Quand toutes ces différentes sortes de blondes n’ont pas assez de lustre en sortant des mains de l’ouvriere, on les repasse avec une bouteille de verre semblable à celle dont se servent les blanchisseuses de bas de soie, en observant d’y aller fort légerement, trop de posanteur & de répétitions les rendant trop lisses & trop luisantes.
Nous finirons cet article par deux remarques : l’une concernant le dessein, surquoi nous dirons que celui qui a paru le plus agréable, même après en avoir fait des essais, fournit souvent des pieces bien moins belles que celles qu’on en attendoit ; aussi les marchands ont-ils soin de ne pas monter une grande quantité de pieces sur un dessein nouveau, avant que le goût du public ait confirmé & fixé le leur. La seconde remarque que nous ayons à faire, est que quoique les blondes soient ordinairement d’une seule couleur, c’est-à-dire blanches, on ne laisse pas d’en faire qui sont mêlées de noir, de rouge, &c. pour garnir des robbes de dames, &c. Voyez Dentelle.
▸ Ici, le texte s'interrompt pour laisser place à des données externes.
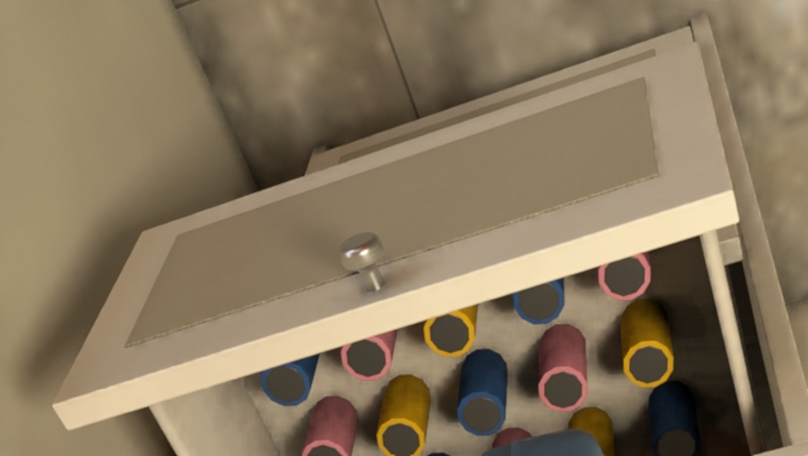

Les marchands de modes employent beaucoup de blonde pour garnir les robbes, les coëffures, les manchettes, & les palatines des femmes.
Il y en a deux sortes relativement à la matiere ; la blonde de fil, qui ressemble beaucoup à la dentelle ; & la blonde de soie, qui n’est pas à beaucoup près si bonne à l’usé, mais qui sied beaucoup mieux.